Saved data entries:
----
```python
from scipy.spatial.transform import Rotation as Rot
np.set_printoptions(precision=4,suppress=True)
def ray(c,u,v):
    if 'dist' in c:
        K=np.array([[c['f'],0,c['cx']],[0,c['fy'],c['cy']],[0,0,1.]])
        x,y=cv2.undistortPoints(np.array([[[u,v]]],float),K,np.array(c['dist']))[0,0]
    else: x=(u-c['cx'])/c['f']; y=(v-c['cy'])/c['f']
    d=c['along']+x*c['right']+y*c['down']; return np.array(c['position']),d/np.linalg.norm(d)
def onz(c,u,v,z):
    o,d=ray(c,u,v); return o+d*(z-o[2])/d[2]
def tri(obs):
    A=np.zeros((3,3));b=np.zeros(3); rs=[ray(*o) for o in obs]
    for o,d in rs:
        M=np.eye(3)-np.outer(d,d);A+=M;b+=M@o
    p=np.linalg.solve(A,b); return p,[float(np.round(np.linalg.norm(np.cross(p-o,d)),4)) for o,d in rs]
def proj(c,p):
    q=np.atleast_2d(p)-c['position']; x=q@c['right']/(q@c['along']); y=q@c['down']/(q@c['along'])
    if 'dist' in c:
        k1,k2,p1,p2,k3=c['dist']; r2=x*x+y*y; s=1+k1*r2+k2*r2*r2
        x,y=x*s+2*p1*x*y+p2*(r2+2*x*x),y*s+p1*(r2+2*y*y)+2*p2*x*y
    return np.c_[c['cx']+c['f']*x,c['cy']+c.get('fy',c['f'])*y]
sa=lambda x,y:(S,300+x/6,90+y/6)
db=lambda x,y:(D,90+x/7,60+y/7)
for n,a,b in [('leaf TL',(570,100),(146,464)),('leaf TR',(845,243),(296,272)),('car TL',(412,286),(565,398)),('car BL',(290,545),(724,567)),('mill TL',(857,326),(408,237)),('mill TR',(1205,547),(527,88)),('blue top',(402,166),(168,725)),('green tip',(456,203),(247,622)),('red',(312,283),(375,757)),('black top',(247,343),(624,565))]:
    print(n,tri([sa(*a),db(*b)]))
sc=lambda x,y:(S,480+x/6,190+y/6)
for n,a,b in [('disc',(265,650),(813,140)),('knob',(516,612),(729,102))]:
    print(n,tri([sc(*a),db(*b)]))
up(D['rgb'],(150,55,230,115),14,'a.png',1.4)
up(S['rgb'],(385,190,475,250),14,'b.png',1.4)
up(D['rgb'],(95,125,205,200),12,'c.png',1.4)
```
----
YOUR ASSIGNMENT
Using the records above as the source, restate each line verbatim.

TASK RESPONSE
```python
from scipy.spatial.transform import Rotation as Rot
np.set_printoptions(precision=4,suppress=True)
def ray(c,u,v):
    if 'dist' in c:
        K=np.array([[c['f'],0,c['cx']],[0,c['fy'],c['cy']],[0,0,1.]])
        x,y=cv2.undistortPoints(np.array([[[u,v]]],float),K,np.array(c['dist']))[0,0]
    else: x=(u-c['cx'])/c['f']; y=(v-c['cy'])/c['f']
    d=c['along']+x*c['right']+y*c['down']; return np.array(c['position']),d/np.linalg.norm(d)
def onz(c,u,v,z):
    o,d=ray(c,u,v); return o+d*(z-o[2])/d[2]
def tri(obs):
    A=np.zeros((3,3));b=np.zeros(3); rs=[ray(*o) for o in obs]
    for o,d in rs:
        M=np.eye(3)-np.outer(d,d);A+=M;b+=M@o
    p=np.linalg.solve(A,b); return p,[float(np.round(np.linalg.norm(np.cross(p-o,d)),4)) for o,d in rs]
def proj(c,p):
    q=np.atleast_2d(p)-c['position']; x=q@c['right']/(q@c['along']); y=q@c['down']/(q@c['along'])
    if 'dist' in c:
        k1,k2,p1,p2,k3=c['dist']; r2=x*x+y*y; s=1+k1*r2+k2*r2*r2
        x,y=x*s+2*p1*x*y+p2*(r2+2*x*x),y*s+p1*(r2+2*y*y)+2*p2*x*y
    return np.c_[c['cx']+c['f']*x,c['cy']+c.get('fy',c['f'])*y]
sa=lambda x,y:(S,300+x/6,90+y/6)
db=lambda x,y:(D,90+x/7,60+y/7)
for n,a,b in [('leaf TL',(570,100),(146,464)),('leaf TR',(845,243),(296,272)),('car TL',(412,286),(565,398)),('car BL',(290,545),(724,567)),('mill TL',(857,326),(408,237)),('mill TR',(1205,547),(527,88)),('blue top',(402,166),(168,725)),('green tip',(456,203),(247,622)),('red',(312,283),(375,757)),('black top',(247,343),(624,565))]:
    print(n,tri([sa(*a),db(*b)]))
sc=lambda x,y:(S,480+x/6,190+y/6)
for n,a,b in [('disc',(265,650),(813,140)),('knob',(516,612),(729,102))]:
    print(n,tri([sc(*a),db(*b)]))
up(D['rgb'],(150,55,230,115),14,'a.png',1.4)
up(S['rgb'],(385,190,475,250),14,'b.png',1.4)
up(D['rgb'],(95,125,205,200),12,'c.png',1.4)
```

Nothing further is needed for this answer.